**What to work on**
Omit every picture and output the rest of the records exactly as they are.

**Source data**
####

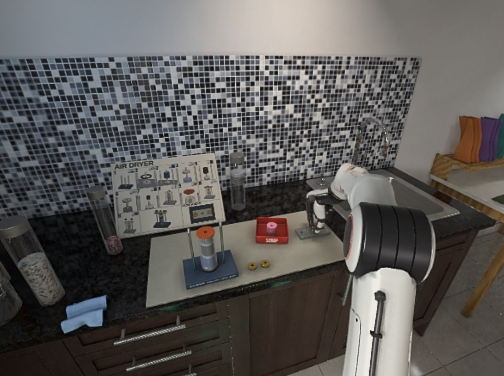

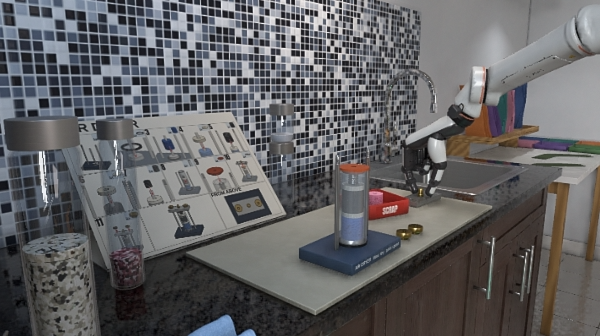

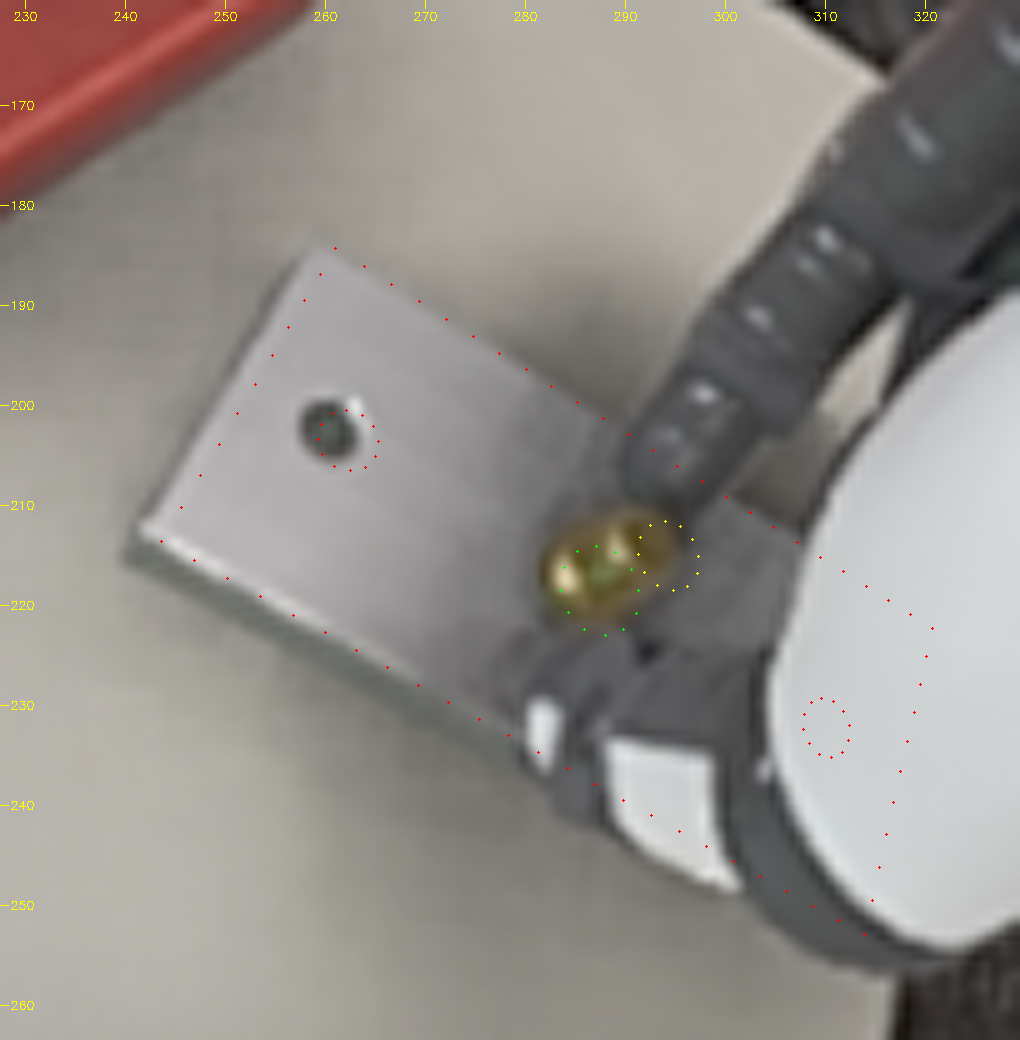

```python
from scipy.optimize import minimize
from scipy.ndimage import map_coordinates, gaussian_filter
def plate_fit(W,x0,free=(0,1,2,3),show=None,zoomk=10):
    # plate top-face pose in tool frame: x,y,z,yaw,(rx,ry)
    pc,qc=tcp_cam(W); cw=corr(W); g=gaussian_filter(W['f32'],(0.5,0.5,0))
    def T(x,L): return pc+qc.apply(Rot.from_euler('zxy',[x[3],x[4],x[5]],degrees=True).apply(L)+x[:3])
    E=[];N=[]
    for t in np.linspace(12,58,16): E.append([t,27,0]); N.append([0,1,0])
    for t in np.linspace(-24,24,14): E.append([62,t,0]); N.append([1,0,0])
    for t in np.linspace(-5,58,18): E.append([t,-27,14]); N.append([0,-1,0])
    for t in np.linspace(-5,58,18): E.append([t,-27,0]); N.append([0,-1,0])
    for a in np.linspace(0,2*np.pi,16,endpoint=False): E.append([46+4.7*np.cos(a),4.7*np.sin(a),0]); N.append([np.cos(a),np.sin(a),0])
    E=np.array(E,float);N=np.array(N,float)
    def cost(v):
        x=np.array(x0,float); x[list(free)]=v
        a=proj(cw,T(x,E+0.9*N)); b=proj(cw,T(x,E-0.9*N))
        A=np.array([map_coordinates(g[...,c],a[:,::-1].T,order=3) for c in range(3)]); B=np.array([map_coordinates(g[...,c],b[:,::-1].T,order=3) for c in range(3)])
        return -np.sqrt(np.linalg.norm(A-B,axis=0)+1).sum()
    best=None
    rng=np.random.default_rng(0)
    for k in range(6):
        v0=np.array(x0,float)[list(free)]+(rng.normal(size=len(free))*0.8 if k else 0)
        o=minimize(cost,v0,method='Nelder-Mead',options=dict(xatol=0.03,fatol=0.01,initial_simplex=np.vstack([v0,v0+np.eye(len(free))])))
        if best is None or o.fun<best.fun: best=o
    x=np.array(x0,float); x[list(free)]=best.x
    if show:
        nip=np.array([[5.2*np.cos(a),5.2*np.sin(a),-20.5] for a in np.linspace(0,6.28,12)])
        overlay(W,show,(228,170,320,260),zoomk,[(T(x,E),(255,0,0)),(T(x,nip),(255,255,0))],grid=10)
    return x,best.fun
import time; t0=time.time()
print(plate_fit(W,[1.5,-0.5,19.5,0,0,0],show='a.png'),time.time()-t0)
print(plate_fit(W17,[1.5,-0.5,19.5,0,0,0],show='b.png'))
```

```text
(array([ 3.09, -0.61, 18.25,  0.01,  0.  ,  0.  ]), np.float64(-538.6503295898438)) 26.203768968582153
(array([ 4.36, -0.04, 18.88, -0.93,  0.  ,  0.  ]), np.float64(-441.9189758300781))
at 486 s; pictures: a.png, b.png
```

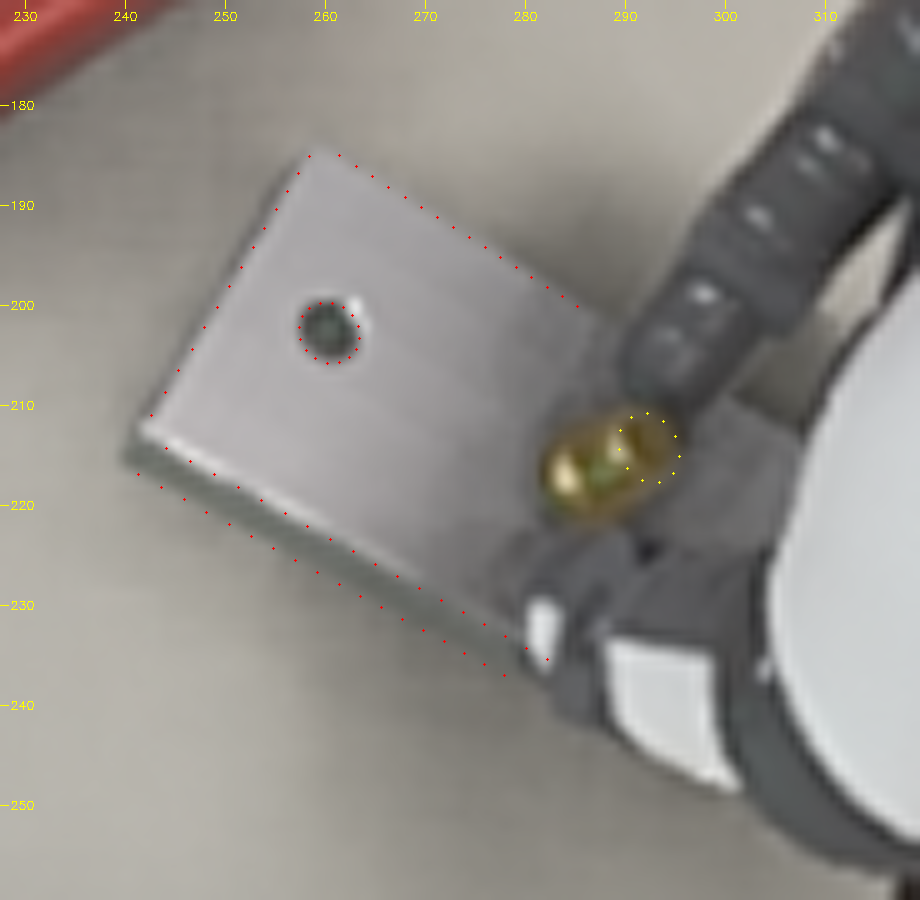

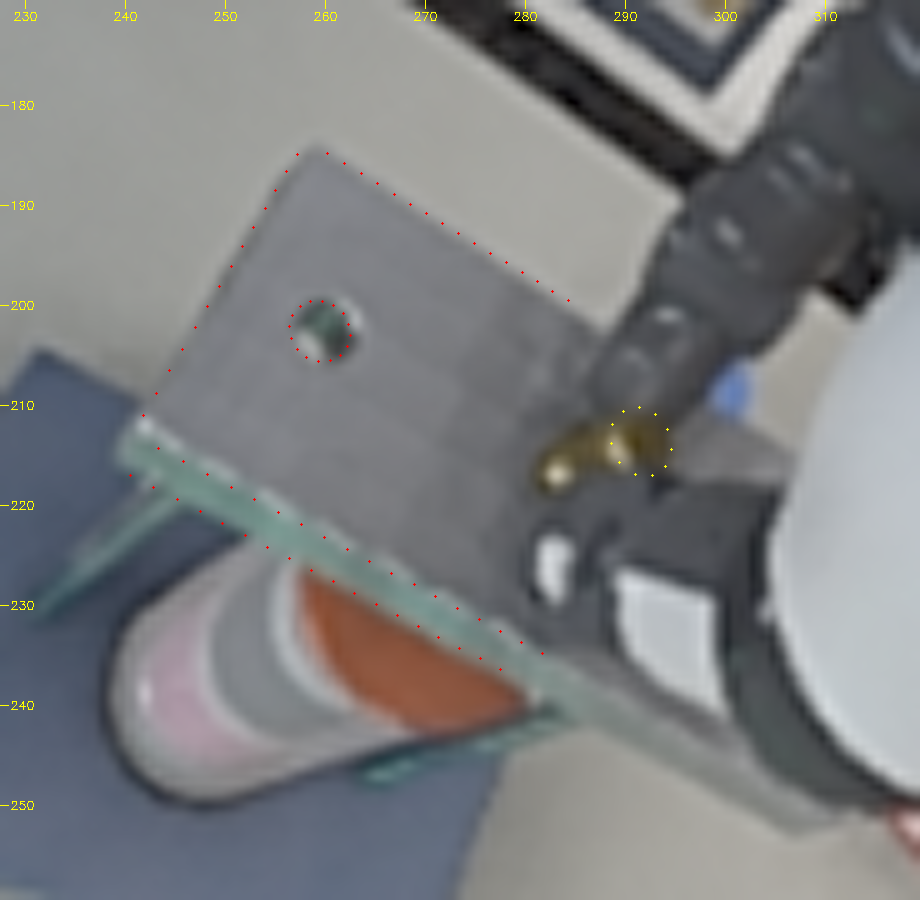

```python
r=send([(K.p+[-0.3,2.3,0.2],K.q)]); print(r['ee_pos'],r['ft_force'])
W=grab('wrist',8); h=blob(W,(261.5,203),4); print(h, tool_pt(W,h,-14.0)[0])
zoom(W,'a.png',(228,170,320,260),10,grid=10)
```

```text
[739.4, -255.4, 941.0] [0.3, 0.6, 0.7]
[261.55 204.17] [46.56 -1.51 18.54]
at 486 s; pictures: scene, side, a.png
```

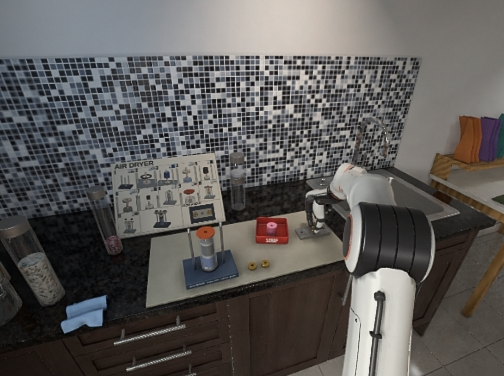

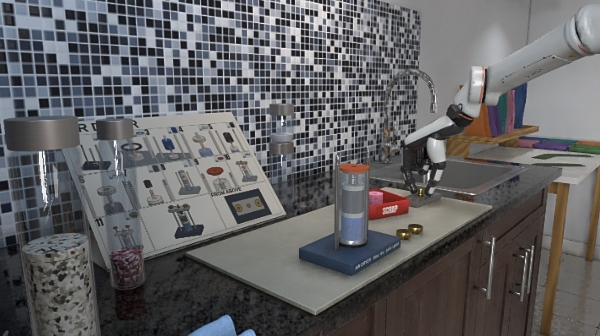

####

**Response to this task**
```python
from scipy.optimize import minimize
from scipy.ndimage import map_coordinates, gaussian_filter
def plate_fit(W,x0,free=(0,1,2,3),show=None,zoomk=10):
    # plate top-face pose in tool frame: x,y,z,yaw,(rx,ry)
    pc,qc=tcp_cam(W); cw=corr(W); g=gaussian_filter(W['f32'],(0.5,0.5,0))
    def T(x,L): return pc+qc.apply(Rot.from_euler('zxy',[x[3],x[4],x[5]],degrees=True).apply(L)+x[:3])
    E=[];N=[]
    for t in np.linspace(12,58,16): E.append([t,27,0]); N.append([0,1,0])
    for t in np.linspace(-24,24,14): E.append([62,t,0]); N.append([1,0,0])
    for t in np.linspace(-5,58,18): E.append([t,-27,14]); N.append([0,-1,0])
    for t in np.linspace(-5,58,18): E.append([t,-27,0]); N.append([0,-1,0])
    for a in np.linspace(0,2*np.pi,16,endpoint=False): E.append([46+4.7*np.cos(a),4.7*np.sin(a),0]); N.append([np.cos(a),np.sin(a),0])
    E=np.array(E,float);N=np.array(N,float)
    def cost(v):
        x=np.array(x0,float); x[list(free)]=v
        a=proj(cw,T(x,E+0.9*N)); b=proj(cw,T(x,E-0.9*N))
        A=np.array([map_coordinates(g[...,c],a[:,::-1].T,order=3) for c in range(3)]); B=np.array([map_coordinates(g[...,c],b[:,::-1].T,order=3) for c in range(3)])
        return -np.sqrt(np.linalg.norm(A-B,axis=0)+1).sum()
    best=None
    rng=np.random.default_rng(0)
    for k in range(6):
        v0=np.array(x0,float)[list(free)]+(rng.normal(size=len(free))*0.8 if k else 0)
        o=minimize(cost,v0,method='Nelder-Mead',options=dict(xatol=0.03,fatol=0.01,initial_simplex=np.vstack([v0,v0+np.eye(len(free))])))
        if best is None or o.fun<best.fun: best=o
    x=np.array(x0,float); x[list(free)]=best.x
    if show:
        nip=np.array([[5.2*np.cos(a),5.2*np.sin(a),-20.5] for a in np.linspace(0,6.28,12)])
        overlay(W,show,(228,170,320,260),zoomk,[(T(x,E),(255,0,0)),(T(x,nip),(255,255,0))],grid=10)
    return x,best.fun
import time; t0=time.time()
print(plate_fit(W,[1.5,-0.5,19.5,0,0,0],show='a.png'),time.time()-t0)
print(plate_fit(W17,[1.5,-0.5,19.5,0,0,0],show='b.png'))
```

```text
(array([ 3.09, -0.61, 18.25,  0.01,  0.  ,  0.  ]), np.float64(-538.6503295898438)) 26.203768968582153
(array([ 4.36, -0.04, 18.88, -0.93,  0.  ,  0.  ]), np.float64(-441.9189758300781))
at 486 s; pictures: a.png, b.png
```



```python
r=send([(K.p+[-0.3,2.3,0.2],K.q)]); print(r['ee_pos'],r['ft_force'])
W=grab('wrist',8); h=blob(W,(261.5,203),4); print(h, tool_pt(W,h,-14.0)[0])
zoom(W,'a.png',(228,170,320,260),10,grid=10)
```

```text
[739.4, -255.4, 941.0] [0.3, 0.6, 0.7]
[261.55 204.17] [46.56 -1.51 18.54]
at 486 s; pictures: scene, side, a.png
```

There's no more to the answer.